Abstract

Over the last decade, a greater number of transgender or non-binary (TGNB) minors have been seeking gender affirmation surgery (GAS). Given the recent concerns about the potential harm of GAS in TGNB minors, we sought to determine the incidence and postoperative outcomes of GAS among TGNB minors. We retrospectively reviewed the American College of Surgeons National Surgical Quality Improvement Program (ACS NSQIP) Pediatricdatabase, 2018-2021, for minors aged 17 years or younger. The primary outcome was the frequency and type of GAS plotted over time.
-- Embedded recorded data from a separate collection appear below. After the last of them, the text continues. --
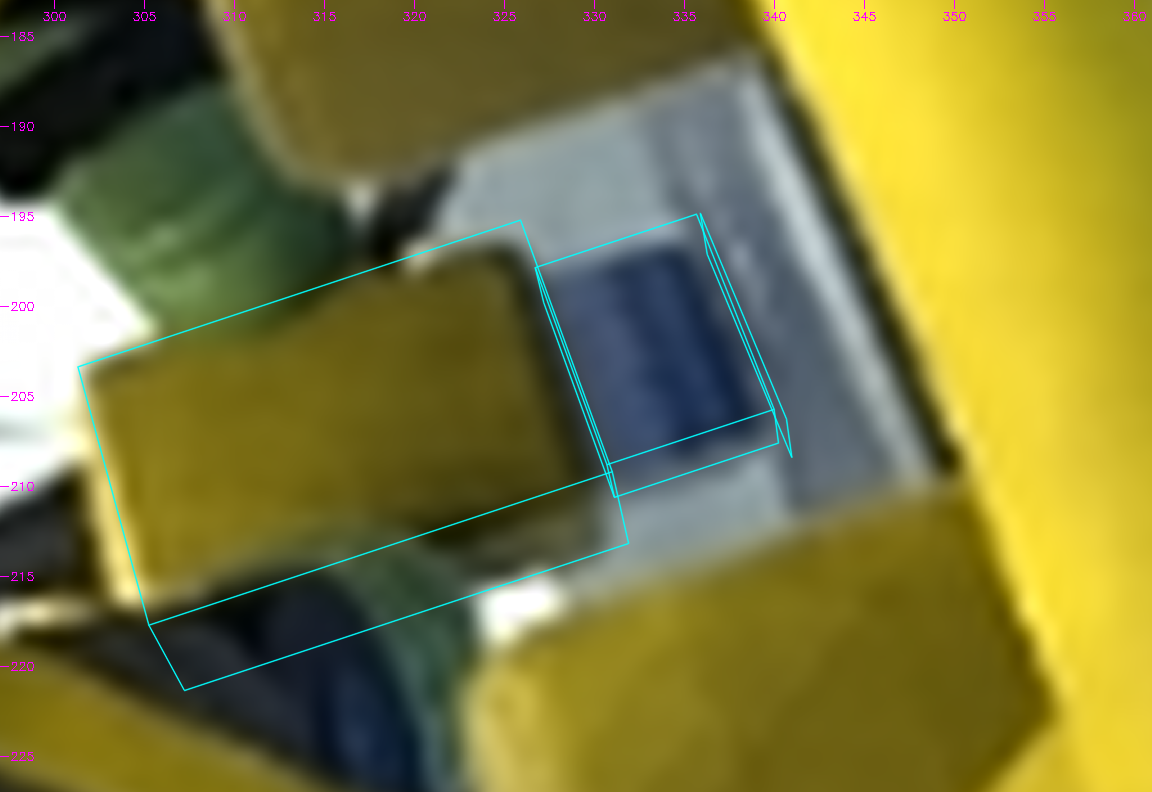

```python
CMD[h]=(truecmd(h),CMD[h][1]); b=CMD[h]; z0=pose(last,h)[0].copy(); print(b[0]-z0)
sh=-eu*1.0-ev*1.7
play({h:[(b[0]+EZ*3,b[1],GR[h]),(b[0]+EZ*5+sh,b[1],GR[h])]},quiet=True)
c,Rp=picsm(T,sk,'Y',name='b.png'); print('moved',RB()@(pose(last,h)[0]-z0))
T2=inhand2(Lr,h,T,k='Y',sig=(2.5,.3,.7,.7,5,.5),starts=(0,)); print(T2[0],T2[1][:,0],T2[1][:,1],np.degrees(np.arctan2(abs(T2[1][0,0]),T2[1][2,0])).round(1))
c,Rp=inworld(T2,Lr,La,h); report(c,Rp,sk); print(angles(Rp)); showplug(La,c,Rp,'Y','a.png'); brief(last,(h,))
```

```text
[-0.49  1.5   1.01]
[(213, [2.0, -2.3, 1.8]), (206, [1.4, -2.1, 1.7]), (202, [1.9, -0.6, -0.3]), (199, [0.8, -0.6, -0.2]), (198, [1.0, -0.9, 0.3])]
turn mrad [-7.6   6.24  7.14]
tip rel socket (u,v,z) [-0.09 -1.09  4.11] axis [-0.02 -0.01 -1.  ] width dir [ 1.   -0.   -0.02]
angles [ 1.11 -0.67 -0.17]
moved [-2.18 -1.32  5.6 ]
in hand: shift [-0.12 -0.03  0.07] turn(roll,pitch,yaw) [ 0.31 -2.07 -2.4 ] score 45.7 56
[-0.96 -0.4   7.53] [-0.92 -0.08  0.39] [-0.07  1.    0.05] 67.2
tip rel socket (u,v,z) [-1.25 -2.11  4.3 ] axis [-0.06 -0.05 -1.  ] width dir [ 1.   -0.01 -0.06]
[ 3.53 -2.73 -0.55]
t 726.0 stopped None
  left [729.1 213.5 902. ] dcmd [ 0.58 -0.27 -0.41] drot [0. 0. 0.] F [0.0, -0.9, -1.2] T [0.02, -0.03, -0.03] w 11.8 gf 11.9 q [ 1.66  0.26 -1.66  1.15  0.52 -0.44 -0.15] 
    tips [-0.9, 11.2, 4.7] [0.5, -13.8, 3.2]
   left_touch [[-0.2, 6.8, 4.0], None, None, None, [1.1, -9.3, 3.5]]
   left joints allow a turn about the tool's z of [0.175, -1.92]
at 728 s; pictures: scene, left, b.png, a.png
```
The secondary outcome was the incidence of postoperative complications within 30 days following GAS. Descriptive statistics were calculated. Linear regression was performed to assess the association between the incidence of GAS and time in years. A total of 108 TGNB minors were identified. The mean (SD) age was 16.9 (0.8) years without significant variation over time. There was a significant increase in the number of GAS per year over four years (P<.001). Nevertheless, only two (1.9%) patients underwent GAS below the age of 15 (13.9 and 14.5 years). Chest masculinization surgery (CMS) was the predominant procedure type among TGNB minors (n=102, 94.4%). There was no incidence of major complications (mortality, bleeding, sepsis, unplanned intubation) except for unplanned reoperation for hematoma evacuation (n=3, 2.8%). The incidence of minor complications (surgical site infection, wound dehiscence) was low (n=1, 0.9%), each). GAS in minors, primarily in the form of CMS, has been increasing over time. CMS in minors is a safe procedure with rare complications.